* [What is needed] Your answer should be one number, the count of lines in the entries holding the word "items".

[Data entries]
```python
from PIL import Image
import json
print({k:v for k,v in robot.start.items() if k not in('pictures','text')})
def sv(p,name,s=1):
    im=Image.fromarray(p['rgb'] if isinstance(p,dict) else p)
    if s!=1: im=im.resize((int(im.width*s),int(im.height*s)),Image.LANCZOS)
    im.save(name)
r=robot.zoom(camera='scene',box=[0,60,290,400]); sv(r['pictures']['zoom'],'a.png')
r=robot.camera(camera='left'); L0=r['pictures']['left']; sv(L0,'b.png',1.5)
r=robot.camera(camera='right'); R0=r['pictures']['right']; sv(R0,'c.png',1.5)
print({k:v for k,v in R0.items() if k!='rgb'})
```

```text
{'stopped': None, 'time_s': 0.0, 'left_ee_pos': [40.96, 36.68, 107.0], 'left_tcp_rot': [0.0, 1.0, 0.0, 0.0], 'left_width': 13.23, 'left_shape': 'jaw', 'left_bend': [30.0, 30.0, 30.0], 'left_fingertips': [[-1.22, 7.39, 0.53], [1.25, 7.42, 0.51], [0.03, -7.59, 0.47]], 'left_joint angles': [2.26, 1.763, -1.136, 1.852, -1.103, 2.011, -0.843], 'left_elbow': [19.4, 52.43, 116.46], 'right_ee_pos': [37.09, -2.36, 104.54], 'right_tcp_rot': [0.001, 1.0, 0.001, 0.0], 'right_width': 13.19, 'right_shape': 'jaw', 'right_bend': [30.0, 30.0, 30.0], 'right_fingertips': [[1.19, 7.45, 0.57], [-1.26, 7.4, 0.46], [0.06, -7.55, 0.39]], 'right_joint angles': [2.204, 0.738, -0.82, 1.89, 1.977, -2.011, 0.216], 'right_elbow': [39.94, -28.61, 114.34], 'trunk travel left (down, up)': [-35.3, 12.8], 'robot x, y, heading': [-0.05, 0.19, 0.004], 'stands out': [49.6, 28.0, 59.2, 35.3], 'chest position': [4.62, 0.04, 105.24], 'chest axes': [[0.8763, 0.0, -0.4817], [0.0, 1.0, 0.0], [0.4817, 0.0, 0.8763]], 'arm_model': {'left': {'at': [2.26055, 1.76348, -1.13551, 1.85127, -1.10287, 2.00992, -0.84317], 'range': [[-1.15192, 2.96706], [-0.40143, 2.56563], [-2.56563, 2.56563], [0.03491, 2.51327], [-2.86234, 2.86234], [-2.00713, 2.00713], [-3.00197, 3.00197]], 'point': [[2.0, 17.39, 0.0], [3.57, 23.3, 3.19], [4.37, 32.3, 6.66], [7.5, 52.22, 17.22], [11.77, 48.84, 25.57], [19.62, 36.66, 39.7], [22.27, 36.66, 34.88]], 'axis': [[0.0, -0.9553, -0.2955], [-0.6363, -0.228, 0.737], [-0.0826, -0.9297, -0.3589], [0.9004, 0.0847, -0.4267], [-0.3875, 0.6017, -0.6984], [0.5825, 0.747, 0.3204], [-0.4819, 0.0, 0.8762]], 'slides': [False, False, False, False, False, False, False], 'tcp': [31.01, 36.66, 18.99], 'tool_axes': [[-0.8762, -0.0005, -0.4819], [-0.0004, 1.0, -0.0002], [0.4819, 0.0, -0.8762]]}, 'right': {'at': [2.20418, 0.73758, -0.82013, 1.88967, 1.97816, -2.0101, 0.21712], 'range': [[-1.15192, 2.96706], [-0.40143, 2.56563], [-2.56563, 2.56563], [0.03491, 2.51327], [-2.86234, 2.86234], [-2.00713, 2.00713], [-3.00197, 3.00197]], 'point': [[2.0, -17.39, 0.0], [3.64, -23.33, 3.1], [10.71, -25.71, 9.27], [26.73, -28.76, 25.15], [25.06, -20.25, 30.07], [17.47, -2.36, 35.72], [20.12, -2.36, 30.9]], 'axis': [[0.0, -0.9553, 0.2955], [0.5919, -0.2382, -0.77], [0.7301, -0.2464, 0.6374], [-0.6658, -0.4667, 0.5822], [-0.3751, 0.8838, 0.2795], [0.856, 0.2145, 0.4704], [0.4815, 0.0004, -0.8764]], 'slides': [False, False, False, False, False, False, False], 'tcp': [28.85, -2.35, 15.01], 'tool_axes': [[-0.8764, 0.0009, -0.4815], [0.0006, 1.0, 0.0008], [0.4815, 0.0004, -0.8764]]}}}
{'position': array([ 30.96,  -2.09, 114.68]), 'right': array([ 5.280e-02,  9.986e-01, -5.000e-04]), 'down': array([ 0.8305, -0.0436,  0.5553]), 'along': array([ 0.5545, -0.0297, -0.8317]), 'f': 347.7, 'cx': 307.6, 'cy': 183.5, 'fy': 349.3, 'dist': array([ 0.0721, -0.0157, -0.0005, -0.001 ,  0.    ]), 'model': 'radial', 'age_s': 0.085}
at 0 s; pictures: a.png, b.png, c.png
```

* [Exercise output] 2